横浜市「中期計画と連動したトップダウン型の行財政改革」

  • 横浜市の予算編成は、市の最上位計画である「中期計画」と強く連動しており、予算は計画達成のための手段として明確に位置づけられています。
  • 毎年度の予算編成プロセスにおいて、全部局を挙げた「財源創出」の取り組みを体系的に実施しています。令和6年度予算編成では、1,310件の事業見直しにより153億円の財源を創出しました。
  • これは、トップの強いリーダーシップの下、組織全体で継続的な業務見直しを行い、戦略的な優先事業の財源を確保するという、強力なトップダウン改革の好例です。

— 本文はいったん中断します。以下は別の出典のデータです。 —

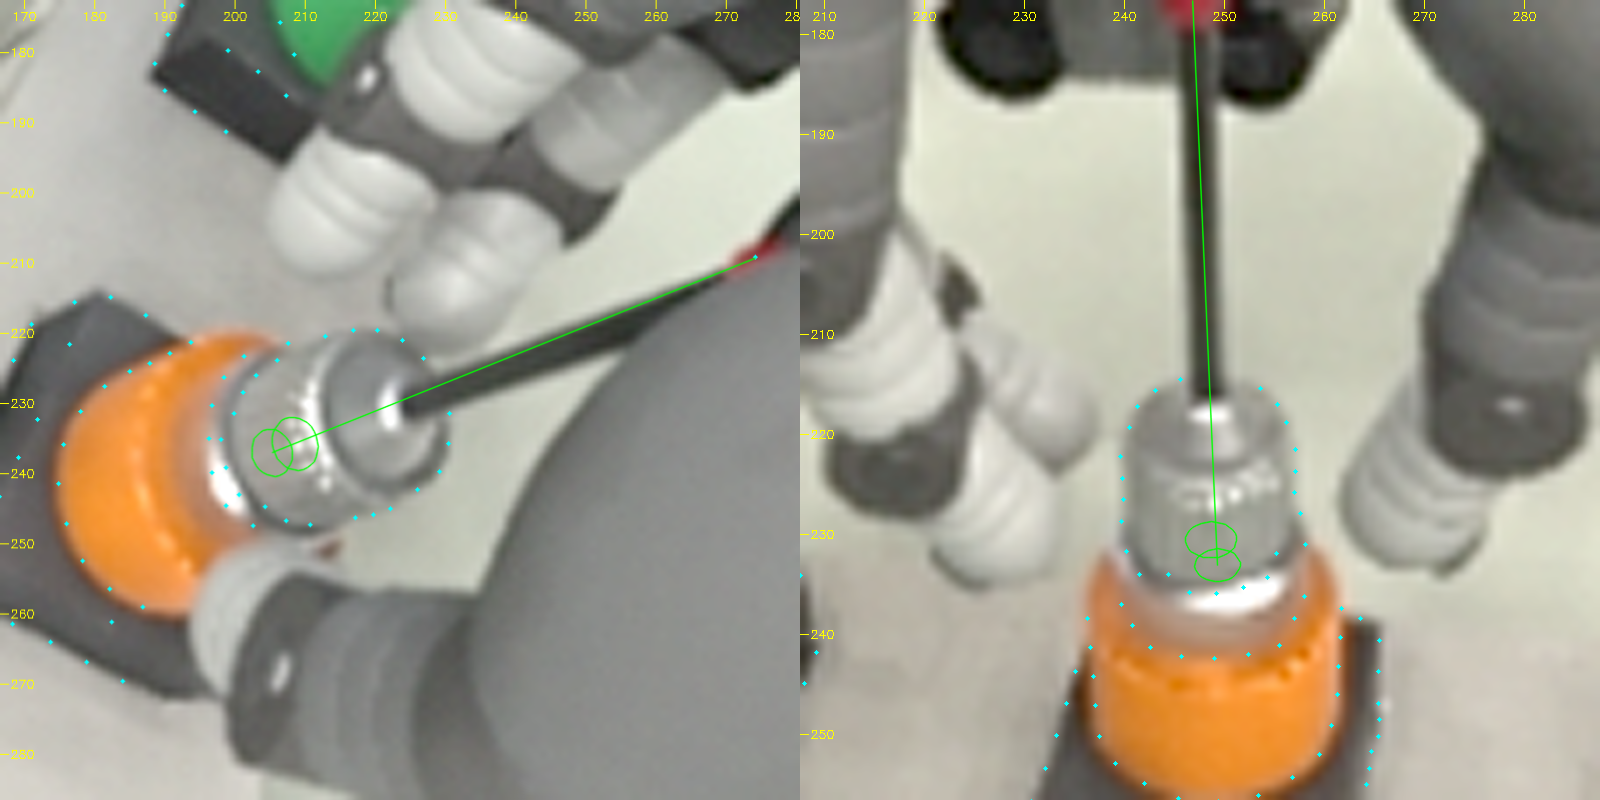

三重県「『みえの国づくり』と連動した事業評価・選別システム」

  • 三重県では、県の総合計画「みえ県民力ビジョン」を政策判断の羅針盤とし、全ての事業がビジョンの実現にどう貢献するかという観点で評価されます。
  • 県の戦略目標ごとにKPIを設定し、その進捗状況をデータで追跡・評価しています。この客観的な評価結果が、次年度の予算編成における事業の選択と集中のための重要な判断材料となります。
  • これは、行政のトップビジョン、EBPMによる客観的な業績評価、そして予算配分という3つの要素を、一貫したマネジメントサイクルの中に統合した先進的なモデルです。

参考資料[エビデンス検索用]

国(省庁)関連資料
東京都・特別区関連資料
その他自治体・研究機関資料

まとめ

 社会保障費の増大と不安定な歳入構造という厳しい現実に直面する東京都特別区にとって、枠配分方式の導入は、単なる予算編成手法の変更ではなく、持続可能な行財政運営を実現するための戦略的な一手です。この改革は、前年度踏襲主義という長年の慣行を打破し、各部局に経営者としての当事者意識を植え付け、未来への投資に必要な財源を自ら創出する組織文化を育むための鍵となります。その成功は、明確なルール、成果を促すインセンティブ、そして行政評価と連動した客観的なマネジメントサイクルの確立にかかっています。区内に存在する多様な先進事例は、各区の状況に応じた制度設計が可能であることを証明しており、これらの知見を活かすことで、より質の高い住民サービスと健全な財政を両立する、新時代の自治体経営への転換が期待されます。
 本内容が皆様の政策立案等の一助となれば幸いです。
 引き続き、生成AIの動向も見ながら改善・更新して参ります。